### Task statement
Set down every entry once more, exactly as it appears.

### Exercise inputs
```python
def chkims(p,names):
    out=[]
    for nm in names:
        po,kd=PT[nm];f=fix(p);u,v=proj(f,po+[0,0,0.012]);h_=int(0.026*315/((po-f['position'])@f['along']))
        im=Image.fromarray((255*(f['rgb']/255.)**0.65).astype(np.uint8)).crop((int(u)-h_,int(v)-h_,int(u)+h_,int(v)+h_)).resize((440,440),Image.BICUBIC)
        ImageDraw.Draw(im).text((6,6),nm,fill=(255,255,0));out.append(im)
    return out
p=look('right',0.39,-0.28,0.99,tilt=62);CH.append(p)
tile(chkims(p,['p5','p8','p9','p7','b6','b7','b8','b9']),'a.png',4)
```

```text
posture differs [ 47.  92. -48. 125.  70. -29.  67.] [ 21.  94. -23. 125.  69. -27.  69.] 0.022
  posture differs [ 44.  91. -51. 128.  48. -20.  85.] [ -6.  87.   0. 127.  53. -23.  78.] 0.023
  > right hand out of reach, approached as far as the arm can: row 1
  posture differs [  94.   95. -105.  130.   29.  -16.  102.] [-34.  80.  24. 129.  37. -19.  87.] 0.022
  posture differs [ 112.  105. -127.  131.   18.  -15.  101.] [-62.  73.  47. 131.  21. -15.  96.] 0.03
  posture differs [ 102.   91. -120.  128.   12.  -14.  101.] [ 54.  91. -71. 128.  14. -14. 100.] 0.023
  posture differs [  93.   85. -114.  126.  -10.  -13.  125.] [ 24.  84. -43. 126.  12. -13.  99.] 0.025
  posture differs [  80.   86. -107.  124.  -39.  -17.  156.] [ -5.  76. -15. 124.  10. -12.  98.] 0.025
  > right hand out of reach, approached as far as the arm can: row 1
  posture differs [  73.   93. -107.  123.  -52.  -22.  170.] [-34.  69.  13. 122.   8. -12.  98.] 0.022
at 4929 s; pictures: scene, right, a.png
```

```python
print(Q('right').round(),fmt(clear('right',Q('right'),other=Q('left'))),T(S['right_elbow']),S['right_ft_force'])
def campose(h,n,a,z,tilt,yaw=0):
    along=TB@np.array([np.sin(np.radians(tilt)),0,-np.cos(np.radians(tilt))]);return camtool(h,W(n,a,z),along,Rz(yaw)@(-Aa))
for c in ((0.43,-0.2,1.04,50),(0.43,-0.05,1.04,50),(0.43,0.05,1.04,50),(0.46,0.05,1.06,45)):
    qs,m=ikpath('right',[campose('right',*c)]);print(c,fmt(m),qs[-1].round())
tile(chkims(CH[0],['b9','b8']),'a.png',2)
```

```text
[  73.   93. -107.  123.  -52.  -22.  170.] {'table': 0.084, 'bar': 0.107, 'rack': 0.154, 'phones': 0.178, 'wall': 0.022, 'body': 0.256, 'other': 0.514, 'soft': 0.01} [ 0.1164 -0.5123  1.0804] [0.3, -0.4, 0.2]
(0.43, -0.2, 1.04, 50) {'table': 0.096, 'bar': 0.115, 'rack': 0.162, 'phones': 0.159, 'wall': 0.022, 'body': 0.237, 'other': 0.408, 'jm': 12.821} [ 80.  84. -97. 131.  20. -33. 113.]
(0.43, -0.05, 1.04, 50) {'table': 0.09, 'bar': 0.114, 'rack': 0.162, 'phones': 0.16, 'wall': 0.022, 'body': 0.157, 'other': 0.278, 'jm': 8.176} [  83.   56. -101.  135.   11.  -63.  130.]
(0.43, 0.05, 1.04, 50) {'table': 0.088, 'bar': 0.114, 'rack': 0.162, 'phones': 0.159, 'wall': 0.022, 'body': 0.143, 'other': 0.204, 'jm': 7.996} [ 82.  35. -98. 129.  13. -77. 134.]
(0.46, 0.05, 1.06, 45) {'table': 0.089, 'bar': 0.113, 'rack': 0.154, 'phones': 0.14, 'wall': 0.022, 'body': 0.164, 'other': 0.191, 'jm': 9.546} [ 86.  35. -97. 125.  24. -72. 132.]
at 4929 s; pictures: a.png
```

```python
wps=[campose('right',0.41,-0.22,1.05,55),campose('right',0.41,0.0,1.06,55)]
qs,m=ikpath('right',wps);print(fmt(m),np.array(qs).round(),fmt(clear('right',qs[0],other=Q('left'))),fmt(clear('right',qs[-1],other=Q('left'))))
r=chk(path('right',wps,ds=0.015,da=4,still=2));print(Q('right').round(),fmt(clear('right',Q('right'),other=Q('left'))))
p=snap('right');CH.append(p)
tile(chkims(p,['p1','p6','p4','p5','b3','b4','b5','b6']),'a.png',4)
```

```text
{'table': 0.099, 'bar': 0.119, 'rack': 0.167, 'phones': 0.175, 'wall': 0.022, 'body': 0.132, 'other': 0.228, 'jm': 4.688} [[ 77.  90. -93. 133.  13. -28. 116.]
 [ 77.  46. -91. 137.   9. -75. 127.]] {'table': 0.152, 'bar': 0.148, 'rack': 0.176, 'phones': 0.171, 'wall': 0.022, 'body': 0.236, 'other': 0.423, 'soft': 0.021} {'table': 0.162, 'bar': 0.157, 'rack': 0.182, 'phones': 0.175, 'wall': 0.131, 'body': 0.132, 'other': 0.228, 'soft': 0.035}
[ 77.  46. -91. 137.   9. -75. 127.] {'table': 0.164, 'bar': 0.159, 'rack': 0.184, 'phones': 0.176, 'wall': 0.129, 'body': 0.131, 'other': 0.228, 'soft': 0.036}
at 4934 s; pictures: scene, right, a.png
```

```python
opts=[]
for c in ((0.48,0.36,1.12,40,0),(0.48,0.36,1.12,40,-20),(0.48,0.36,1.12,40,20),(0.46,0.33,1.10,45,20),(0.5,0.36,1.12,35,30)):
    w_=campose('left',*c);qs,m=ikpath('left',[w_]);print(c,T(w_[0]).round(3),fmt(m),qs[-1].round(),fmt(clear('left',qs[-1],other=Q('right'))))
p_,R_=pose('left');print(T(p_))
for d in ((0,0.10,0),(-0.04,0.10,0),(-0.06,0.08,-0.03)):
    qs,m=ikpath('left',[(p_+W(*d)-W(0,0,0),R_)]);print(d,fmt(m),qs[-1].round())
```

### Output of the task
```python
def chkims(p,names):
    out=[]
    for nm in names:
        po,kd=PT[nm];f=fix(p);u,v=proj(f,po+[0,0,0.012]);h_=int(0.026*315/((po-f['position'])@f['along']))
        im=Image.fromarray((255*(f['rgb']/255.)**0.65).astype(np.uint8)).crop((int(u)-h_,int(v)-h_,int(u)+h_,int(v)+h_)).resize((440,440),Image.BICUBIC)
        ImageDraw.Draw(im).text((6,6),nm,fill=(255,255,0));out.append(im)
    return out
p=look('right',0.39,-0.28,0.99,tilt=62);CH.append(p)
tile(chkims(p,['p5','p8','p9','p7','b6','b7','b8','b9']),'a.png',4)
```

```text
posture differs [ 47.  92. -48. 125.  70. -29.  67.] [ 21.  94. -23. 125.  69. -27.  69.] 0.022
  posture differs [ 44.  91. -51. 128.  48. -20.  85.] [ -6.  87.   0. 127.  53. -23.  78.] 0.023
  > right hand out of reach, approached as far as the arm can: row 1
  posture differs [  94.   95. -105.  130.   29.  -16.  102.] [-34.  80.  24. 129.  37. -19.  87.] 0.022
  posture differs [ 112.  105. -127.  131.   18.  -15.  101.] [-62.  73.  47. 131.  21. -15.  96.] 0.03
  posture differs [ 102.   91. -120.  128.   12.  -14.  101.] [ 54.  91. -71. 128.  14. -14. 100.] 0.023
  posture differs [  93.   85. -114.  126.  -10.  -13.  125.] [ 24.  84. -43. 126.  12. -13.  99.] 0.025
  posture differs [  80.   86. -107.  124.  -39.  -17.  156.] [ -5.  76. -15. 124.  10. -12.  98.] 0.025
  > right hand out of reach, approached as far as the arm can: row 1
  posture differs [  73.   93. -107.  123.  -52.  -22.  170.] [-34.  69.  13. 122.   8. -12.  98.] 0.022
at 4929 s; pictures: scene, right, a.png
```

```python
print(Q('right').round(),fmt(clear('right',Q('right'),other=Q('left'))),T(S['right_elbow']),S['right_ft_force'])
def campose(h,n,a,z,tilt,yaw=0):
    along=TB@np.array([np.sin(np.radians(tilt)),0,-np.cos(np.radians(tilt))]);return camtool(h,W(n,a,z),along,Rz(yaw)@(-Aa))
for c in ((0.43,-0.2,1.04,50),(0.43,-0.05,1.04,50),(0.43,0.05,1.04,50),(0.46,0.05,1.06,45)):
    qs,m=ikpath('right',[campose('right',*c)]);print(c,fmt(m),qs[-1].round())
tile(chkims(CH[0],['b9','b8']),'a.png',2)
```

```text
[  73.   93. -107.  123.  -52.  -22.  170.] {'table': 0.084, 'bar': 0.107, 'rack': 0.154, 'phones': 0.178, 'wall': 0.022, 'body': 0.256, 'other': 0.514, 'soft': 0.01} [ 0.1164 -0.5123  1.0804] [0.3, -0.4, 0.2]
(0.43, -0.2, 1.04, 50) {'table': 0.096, 'bar': 0.115, 'rack': 0.162, 'phones': 0.159, 'wall': 0.022, 'body': 0.237, 'other': 0.408, 'jm': 12.821} [ 80.  84. -97. 131.  20. -33. 113.]
(0.43, -0.05, 1.04, 50) {'table': 0.09, 'bar': 0.114, 'rack': 0.162, 'phones': 0.16, 'wall': 0.022, 'body': 0.157, 'other': 0.278, 'jm': 8.176} [  83.   56. -101.  135.   11.  -63.  130.]
(0.43, 0.05, 1.04, 50) {'table': 0.088, 'bar': 0.114, 'rack': 0.162, 'phones': 0.159, 'wall': 0.022, 'body': 0.143, 'other': 0.204, 'jm': 7.996} [ 82.  35. -98. 129.  13. -77. 134.]
(0.46, 0.05, 1.06, 45) {'table': 0.089, 'bar': 0.113, 'rack': 0.154, 'phones': 0.14, 'wall': 0.022, 'body': 0.164, 'other': 0.191, 'jm': 9.546} [ 86.  35. -97. 125.  24. -72. 132.]
at 4929 s; pictures: a.png
```

```python
wps=[campose('right',0.41,-0.22,1.05,55),campose('right',0.41,0.0,1.06,55)]
qs,m=ikpath('right',wps);print(fmt(m),np.array(qs).round(),fmt(clear('right',qs[0],other=Q('left'))),fmt(clear('right',qs[-1],other=Q('left'))))
r=chk(path('right',wps,ds=0.015,da=4,still=2));print(Q('right').round(),fmt(clear('right',Q('right'),other=Q('left'))))
p=snap('right');CH.append(p)
tile(chkims(p,['p1','p6','p4','p5','b3','b4','b5','b6']),'a.png',4)
```

```text
{'table': 0.099, 'bar': 0.119, 'rack': 0.167, 'phones': 0.175, 'wall': 0.022, 'body': 0.132, 'other': 0.228, 'jm': 4.688} [[ 77.  90. -93. 133.  13. -28. 116.]
 [ 77.  46. -91. 137.   9. -75. 127.]] {'table': 0.152, 'bar': 0.148, 'rack': 0.176, 'phones': 0.171, 'wall': 0.022, 'body': 0.236, 'other': 0.423, 'soft': 0.021} {'table': 0.162, 'bar': 0.157, 'rack': 0.182, 'phones': 0.175, 'wall': 0.131, 'body': 0.132, 'other': 0.228, 'soft': 0.035}
[ 77.  46. -91. 137.   9. -75. 127.] {'table': 0.164, 'bar': 0.159, 'rack': 0.184, 'phones': 0.176, 'wall': 0.129, 'body': 0.131, 'other': 0.228, 'soft': 0.036}
at 4934 s; pictures: scene, right, a.png
```

```python
opts=[]
for c in ((0.48,0.36,1.12,40,0),(0.48,0.36,1.12,40,-20),(0.48,0.36,1.12,40,20),(0.46,0.33,1.10,45,20),(0.5,0.36,1.12,35,30)):
    w_=campose('left',*c);qs,m=ikpath('left',[w_]);print(c,T(w_[0]).round(3),fmt(m),qs[-1].round(),fmt(clear('left',qs[-1],other=Q('right'))))
p_,R_=pose('left');print(T(p_))
for d in ((0,0.10,0),(-0.04,0.10,0),(-0.06,0.08,-0.03)):
    qs,m=ikpath('left',[(p_+W(*d)-W(0,0,0),R_)]);print(d,fmt(m),qs[-1].round())
```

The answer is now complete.